¿Recuerdas
los días en la playa cuando nos buscamos? Nadie nos presentó y nos
averiguamos sin conocernos. Tú aroma ahogaba los tonos del aire al llegar
a mi y posaba sobre mi piel ardiente por el sol y la proximidad. Nada se daba por
hecho, excepto tu deseo que por pudor ocultabas en la arena. Me enseñaste el
camino a la gruta disimulada. Yo, cómplice con las olas y sin obstáculos,
traspase el umbral sin dejar de soñar.
EL EROTISMO
En
la cueva, la penumbra hacía posible todo lo inalcanzable y las caricias al vaivén, sin coordinar, nos movían los deseos y te acorralaban
hasta verte sobre mi cuerpo. Ya en la oquedad, estirada, escondías tus pechos
turgentes entre los brazos, preludio de lo más reservado y envidia de mis
pensamientos. El suelo húmedo por el mar y por ti, lo calentabas con tu cuerpo.
Ayudabas hasta la salida del sol, cuándo la luz penetraba en el lugar más
recóndito, sin excusas, mientras los ojos buscaban la satisfacción en la mirada
y aparecía una sonrisa de placer; los labios, ahora sí, esperaban los besos.

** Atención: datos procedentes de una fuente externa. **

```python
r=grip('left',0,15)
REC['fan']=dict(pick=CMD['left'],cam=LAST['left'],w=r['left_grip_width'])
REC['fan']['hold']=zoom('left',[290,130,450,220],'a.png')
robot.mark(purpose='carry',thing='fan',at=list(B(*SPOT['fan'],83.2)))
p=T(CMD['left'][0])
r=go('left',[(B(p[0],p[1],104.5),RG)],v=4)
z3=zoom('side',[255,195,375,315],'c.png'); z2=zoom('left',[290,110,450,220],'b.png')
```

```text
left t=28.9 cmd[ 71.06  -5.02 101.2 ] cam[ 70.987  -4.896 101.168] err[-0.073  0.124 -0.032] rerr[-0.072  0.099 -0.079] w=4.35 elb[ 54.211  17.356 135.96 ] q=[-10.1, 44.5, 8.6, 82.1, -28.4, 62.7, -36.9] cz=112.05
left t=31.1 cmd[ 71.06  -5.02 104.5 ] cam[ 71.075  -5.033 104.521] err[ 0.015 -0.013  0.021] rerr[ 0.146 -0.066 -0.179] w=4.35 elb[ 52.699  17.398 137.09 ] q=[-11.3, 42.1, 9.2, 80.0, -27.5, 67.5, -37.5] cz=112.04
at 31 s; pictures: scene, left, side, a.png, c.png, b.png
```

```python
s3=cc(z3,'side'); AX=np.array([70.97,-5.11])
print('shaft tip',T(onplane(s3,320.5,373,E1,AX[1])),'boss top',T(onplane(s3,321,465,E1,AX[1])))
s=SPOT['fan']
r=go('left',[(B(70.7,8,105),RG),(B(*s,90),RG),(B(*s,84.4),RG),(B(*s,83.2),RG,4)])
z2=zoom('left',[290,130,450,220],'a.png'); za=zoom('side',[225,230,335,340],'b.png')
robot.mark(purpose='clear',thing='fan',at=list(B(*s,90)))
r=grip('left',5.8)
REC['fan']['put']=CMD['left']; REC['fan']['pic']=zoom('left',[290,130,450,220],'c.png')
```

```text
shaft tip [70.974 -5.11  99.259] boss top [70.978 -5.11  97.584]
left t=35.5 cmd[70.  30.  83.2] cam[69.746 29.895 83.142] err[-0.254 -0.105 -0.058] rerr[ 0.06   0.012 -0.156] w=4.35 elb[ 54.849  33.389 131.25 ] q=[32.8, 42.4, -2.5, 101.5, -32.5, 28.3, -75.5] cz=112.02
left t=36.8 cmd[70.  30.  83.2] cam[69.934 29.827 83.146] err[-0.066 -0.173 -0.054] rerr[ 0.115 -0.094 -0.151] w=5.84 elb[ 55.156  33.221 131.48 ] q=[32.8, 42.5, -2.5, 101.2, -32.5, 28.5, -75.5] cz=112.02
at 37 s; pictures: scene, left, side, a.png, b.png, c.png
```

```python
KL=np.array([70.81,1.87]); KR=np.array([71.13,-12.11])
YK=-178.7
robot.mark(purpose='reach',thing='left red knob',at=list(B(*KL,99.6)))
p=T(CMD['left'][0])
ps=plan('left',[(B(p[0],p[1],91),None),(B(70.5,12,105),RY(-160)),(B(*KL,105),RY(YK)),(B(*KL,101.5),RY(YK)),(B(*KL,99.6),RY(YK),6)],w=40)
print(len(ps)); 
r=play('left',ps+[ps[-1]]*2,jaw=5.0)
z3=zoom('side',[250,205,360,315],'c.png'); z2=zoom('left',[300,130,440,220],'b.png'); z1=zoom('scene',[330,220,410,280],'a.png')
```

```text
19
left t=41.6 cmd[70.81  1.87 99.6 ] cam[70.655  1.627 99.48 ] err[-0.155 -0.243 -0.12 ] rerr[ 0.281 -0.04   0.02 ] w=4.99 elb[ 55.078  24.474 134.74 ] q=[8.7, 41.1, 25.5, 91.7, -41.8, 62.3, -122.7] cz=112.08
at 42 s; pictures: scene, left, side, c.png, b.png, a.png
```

Los cuerpos unidos por las salpicaduras del salitre y el placer,
se despegaban lentamente. Los labios cortados por el ir y venir de la
voluntad, pedían continuar en contacto. Como no se agotaba el tiempo, la
gruta era un cauce de amor desde el que se podía contemplar, en medio de una
noche iluminada por la luna, el romance en silencio con el sol. La luna le
provocaba hasta hacerle salir dispuesto a emparejarse. Se fundían con el día y
su lecho era el horizonte.
Al
abandonar la fosa del placer, colmados de gozo, decidimos cuándo regresar a la
gruta; siempre que los sentidos y una túnica púrpura en la piel lo
permitiera. Gozar una y otra vez, en ese lecho invisible, al margen de los
celosos de nuestro amor y con las caricias que tu y yo compartimos.